As a child when we used to watch the advertisement of, then, popular ketchup brand comparing its contents with that of ‘kaddu sauce’, we did not know the half of what branding is all about. With age, once Maggi entered the scenario, everything else, including mama’s home cooked Chinese, seemed like a waste of time. Who would want to grind hours in the kitchen when all it takes is 5 minutes to gulp it down eventually? Plus we also used to get those small dinky toys with every pack of 6. Nothing beats that, right- especially, if its 1984.
Now if every deodorant brand makes women swoon over men like hungry dogs, jump of the skies or run abashedly with minimalist clothes on in the forests, isn’t that just a tough choice to make, then? Like there’s no other quality in men that women really seek. Plus, every innerwear claims that their product is all it takes to make men turn macho. What a load of fish! Now don’t even get me started on the condoms.
Fairness is obviously the oldest fad in the advertising world. Considering that our country is obsessed with the ‘fair & lovely’, that was one arena they knew they would always make moolah. It started more than 20 years back with women and once it was tried and tested on the guinea pigs, the spotlight moved over to the men. And if that was not all, they began battling it with the age factor too. No wonder when one first meets a new person in a party they blurt out, which anti ageing do you use? And that is to say, who really cares whether she’s still in her early twenties, if she must move in the upmarket social circles, she must use the product to qualify for Page 3.

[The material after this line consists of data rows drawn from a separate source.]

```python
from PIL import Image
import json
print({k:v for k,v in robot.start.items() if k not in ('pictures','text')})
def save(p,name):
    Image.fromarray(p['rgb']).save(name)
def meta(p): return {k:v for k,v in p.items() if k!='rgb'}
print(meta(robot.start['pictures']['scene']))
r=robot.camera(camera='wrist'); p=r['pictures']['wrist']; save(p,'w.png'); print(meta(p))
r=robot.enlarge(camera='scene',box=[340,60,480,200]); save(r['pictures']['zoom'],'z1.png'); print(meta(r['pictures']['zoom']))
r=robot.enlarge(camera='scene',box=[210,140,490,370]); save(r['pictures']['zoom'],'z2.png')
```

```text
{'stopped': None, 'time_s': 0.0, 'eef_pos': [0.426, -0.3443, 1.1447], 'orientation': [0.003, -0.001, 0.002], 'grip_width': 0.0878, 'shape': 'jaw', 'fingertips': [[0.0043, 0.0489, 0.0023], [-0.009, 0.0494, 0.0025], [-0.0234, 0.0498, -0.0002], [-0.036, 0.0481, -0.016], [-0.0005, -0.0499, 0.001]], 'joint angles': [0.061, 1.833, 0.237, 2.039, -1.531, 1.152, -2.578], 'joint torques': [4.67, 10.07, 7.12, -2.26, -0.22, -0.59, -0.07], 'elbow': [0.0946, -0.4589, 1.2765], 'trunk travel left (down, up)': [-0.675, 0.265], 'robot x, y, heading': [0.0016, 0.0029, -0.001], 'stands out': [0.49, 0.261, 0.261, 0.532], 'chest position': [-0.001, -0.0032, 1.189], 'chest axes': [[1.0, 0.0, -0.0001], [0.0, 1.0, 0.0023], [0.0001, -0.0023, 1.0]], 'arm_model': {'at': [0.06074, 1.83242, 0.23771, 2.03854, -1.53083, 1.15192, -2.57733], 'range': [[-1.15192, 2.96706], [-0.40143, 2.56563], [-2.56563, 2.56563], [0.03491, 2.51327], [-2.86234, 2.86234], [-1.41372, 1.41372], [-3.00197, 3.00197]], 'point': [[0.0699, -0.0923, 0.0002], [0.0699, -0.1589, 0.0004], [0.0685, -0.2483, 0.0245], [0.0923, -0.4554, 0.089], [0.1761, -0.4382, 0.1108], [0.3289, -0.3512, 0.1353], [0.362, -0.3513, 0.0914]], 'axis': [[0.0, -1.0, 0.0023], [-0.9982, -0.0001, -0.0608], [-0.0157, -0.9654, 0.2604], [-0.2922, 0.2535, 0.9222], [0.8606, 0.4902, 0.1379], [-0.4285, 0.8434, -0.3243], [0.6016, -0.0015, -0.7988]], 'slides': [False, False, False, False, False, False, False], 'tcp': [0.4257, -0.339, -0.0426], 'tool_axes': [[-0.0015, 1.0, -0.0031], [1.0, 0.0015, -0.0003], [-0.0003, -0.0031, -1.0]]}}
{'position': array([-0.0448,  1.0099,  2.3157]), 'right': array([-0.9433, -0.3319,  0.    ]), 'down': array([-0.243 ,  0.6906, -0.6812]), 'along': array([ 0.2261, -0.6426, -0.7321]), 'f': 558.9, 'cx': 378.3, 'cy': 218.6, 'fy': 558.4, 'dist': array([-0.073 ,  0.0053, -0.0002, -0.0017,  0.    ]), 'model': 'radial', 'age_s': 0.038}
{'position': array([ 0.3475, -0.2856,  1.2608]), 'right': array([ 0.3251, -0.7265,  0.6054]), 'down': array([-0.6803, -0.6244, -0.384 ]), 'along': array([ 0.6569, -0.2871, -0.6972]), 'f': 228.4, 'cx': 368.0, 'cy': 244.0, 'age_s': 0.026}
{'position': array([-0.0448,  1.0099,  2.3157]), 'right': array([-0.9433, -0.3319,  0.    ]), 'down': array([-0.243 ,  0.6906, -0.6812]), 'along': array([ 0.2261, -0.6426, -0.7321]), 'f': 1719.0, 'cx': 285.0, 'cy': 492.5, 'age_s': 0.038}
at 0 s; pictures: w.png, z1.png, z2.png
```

We had not really recovered from the internationally drawn cola wars that we had our own brand war back home – for detergents! Now till date I have possibly used at least three different brands of detergent and all of them claimed they are the best, but naturally. None of these really showed any stark difference in the way my clothes turned out from the machine. More so, the only jasmine/rose I ever smell is in the pack itself, it never gets translated to my bed linen and my whites always stay white they never turn chalk! Am I doing something wrong here?
Talking about colas, even the two biggest grossers have so many varied kinds of aerated drinks that it’s impossible to pay loyalty to just one. I am not even a cola freak and still when I look at all kinds of people jumping off cliffs, over the rooftops or hanging off a helicopter it just makes me wonder…why would one want to show so much courage for a drink that’s proven to be a pesticide? Talking about that now, did you hear about the chicken used for McD burgers? Just breaks my heart to see how we’re all getting trapped in this whirlpool, more so the children.
Its amazing how these products build up on their statistics to target the younglings who will fancy anything from a chocolate to a milk supplement, from a snack to a toothpaste, from a fruit juice to children’s perfume. You say it and it’s all available for the children. No wonder every time you go groceries shopping you’re asked ‘what’s in it for me?’ And all you end up doing is buy more of snacks and goodies than pulses. Phew!
To get the brand loyalty, the companies would go to any lengths even if it means that every other toothpaste is ‘dentist ka sujhaya hua’. Some have laung, some have salt, some have….flourides like no other. I wonder who really qualifies them to be the world’s no 1, anyway. By the way the latest is the direct assault on the quality of Colgate (Strong Teeth- which is the brand leader) by Pepsodent Germicheck, which claims that their toothpaste is 130% better. It’s absolutely great that comparative analysis is completely legal if backed by evidence, but as a consumer I am left like a starved monkey in the cat fight.